Do you ask your doctor what her fees will be next year?
No, neither do I.
Why do clients ask what the future ongoing fees will be for their financial advisers?
Because, unlike doctors, they pay ongoing rent to their advisers.
Is that typical of professionals?
Paying rents to financial advisers originates from the financial planning industry’s foundations built upon superannuation and investment funds. The industry’s suppliers who provide these funds and services are fundamentally, and understandably, rent-seekers.
The rents paid for investing in superannuation or investment funds are similar to those paid for renting a property.
With a crucial difference.
Property rentals are priced on both availability and value sought by the renter.

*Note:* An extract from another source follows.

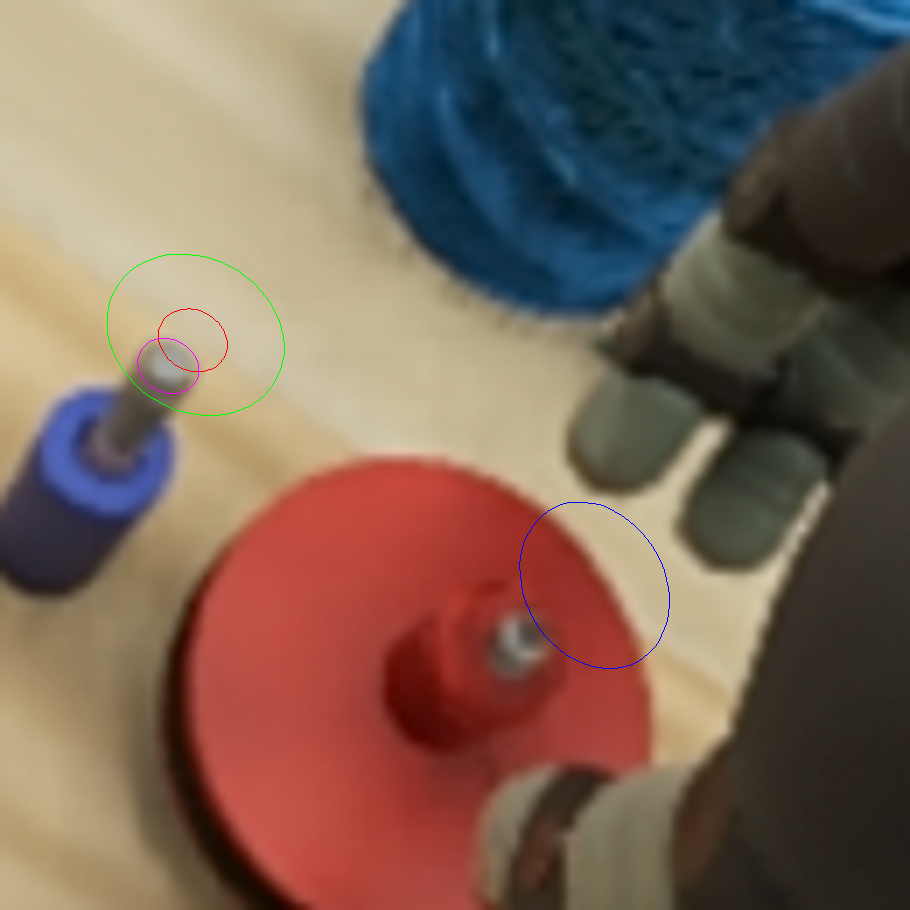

Ocean swimmers like me may pay more for a beachside rental, the car owner may pay more for a garage, the parents of primary school kids may pay more for a location close to good schools, and a pet owner may place more value on a rental that welcomes their fido.
The rents paid on funds are different.
Unlike property rentals, fund rents are less based upon scarcity as there is no lack of funds to choose from.
Fund rents vary based on fees, performance, and flavours (e.g. ESG, emerging markets, infrastructure). However, the most significant factor influencing the fund rent is the amount of money invested.
So, someone with one million dollars to invest is presumed to be seeking twice the value and expected to cost twice as much as another fund renter with half a million invested.
But the opposite can easily be true.
Someone with half a million dollars in superannuation could be seeking twice the value, and costing twice as much as someone with a million dollars.
The status quo fee model is appealing to the fund manufacturers and distributors and is accepted by investors and every Australian with a superannuation balance.
THE ELEPHANTS ARE BACK
An elephant is sitting in every adviser’s fund rental agreement.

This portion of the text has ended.